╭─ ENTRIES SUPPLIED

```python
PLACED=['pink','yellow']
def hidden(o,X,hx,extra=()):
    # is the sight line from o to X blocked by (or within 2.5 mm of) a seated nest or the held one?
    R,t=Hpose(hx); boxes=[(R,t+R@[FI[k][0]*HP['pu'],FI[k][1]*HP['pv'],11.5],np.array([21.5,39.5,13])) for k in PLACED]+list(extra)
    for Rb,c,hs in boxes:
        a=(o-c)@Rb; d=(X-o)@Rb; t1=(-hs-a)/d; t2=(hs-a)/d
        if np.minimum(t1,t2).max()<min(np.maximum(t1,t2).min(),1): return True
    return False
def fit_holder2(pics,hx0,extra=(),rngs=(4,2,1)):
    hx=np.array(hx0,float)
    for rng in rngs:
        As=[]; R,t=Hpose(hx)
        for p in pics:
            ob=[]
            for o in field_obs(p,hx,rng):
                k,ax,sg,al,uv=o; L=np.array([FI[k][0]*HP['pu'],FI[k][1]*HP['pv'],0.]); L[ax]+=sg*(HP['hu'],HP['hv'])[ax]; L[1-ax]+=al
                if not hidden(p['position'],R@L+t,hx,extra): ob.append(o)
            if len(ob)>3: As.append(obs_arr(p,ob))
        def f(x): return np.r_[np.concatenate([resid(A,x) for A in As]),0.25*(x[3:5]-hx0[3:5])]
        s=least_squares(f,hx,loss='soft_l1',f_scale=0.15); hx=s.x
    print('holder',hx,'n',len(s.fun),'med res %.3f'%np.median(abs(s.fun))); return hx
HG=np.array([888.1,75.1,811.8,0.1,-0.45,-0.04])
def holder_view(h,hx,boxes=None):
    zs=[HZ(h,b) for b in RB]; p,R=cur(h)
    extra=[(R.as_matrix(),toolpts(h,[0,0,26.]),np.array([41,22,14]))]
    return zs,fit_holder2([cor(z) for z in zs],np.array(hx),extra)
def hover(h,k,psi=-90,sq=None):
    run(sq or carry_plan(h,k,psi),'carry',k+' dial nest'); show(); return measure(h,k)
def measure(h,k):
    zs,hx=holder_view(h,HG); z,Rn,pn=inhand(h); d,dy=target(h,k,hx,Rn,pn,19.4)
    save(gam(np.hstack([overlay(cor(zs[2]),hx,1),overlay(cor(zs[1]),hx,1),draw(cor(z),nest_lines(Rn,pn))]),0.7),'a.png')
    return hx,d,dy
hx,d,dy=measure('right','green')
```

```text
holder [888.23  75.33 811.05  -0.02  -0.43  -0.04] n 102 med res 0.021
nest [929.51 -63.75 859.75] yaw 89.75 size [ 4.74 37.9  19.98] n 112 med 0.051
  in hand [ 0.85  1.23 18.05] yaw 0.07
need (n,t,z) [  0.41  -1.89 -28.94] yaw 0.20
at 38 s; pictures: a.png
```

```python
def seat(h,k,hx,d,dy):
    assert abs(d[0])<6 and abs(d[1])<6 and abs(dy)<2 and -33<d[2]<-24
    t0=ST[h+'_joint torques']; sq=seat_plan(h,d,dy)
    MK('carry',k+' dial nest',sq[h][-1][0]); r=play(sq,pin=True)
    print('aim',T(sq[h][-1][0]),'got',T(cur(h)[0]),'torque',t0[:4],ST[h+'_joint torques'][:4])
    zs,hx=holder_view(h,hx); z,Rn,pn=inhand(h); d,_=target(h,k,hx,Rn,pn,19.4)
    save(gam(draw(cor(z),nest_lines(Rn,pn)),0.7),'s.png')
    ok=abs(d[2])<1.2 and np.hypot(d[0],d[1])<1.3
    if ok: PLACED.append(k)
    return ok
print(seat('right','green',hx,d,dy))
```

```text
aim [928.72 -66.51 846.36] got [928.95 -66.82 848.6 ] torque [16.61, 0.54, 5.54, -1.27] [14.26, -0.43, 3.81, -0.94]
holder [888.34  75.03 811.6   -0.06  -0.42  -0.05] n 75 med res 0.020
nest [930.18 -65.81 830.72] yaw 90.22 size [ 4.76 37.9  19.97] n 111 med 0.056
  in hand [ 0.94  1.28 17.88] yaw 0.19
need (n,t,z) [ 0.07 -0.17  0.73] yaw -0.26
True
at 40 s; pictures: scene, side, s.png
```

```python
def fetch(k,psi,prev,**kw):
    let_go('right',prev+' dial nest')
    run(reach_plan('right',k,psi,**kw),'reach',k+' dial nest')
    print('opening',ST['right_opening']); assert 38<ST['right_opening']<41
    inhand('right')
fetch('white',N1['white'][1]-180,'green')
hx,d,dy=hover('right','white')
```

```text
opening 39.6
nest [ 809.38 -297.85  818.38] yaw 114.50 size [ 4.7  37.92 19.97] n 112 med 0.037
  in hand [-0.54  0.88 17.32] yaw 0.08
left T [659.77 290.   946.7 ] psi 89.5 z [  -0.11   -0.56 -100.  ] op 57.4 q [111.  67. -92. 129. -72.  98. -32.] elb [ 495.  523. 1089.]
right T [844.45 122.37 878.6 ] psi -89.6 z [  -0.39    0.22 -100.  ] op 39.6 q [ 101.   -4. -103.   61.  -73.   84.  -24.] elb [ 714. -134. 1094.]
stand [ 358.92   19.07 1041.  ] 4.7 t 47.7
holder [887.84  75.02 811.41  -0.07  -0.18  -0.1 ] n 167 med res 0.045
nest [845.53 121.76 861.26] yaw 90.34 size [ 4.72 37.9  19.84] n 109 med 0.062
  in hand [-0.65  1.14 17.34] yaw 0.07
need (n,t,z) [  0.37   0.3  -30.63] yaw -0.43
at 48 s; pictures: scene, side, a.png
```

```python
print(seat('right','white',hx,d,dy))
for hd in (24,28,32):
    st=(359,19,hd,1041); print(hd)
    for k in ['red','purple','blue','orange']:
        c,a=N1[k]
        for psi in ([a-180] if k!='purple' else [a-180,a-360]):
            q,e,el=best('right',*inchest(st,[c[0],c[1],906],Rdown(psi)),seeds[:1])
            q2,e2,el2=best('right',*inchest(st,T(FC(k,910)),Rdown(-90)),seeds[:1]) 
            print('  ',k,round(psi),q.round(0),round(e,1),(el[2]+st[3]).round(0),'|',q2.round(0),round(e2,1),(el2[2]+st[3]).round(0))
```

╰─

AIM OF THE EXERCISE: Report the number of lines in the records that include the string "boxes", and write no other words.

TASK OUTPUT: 3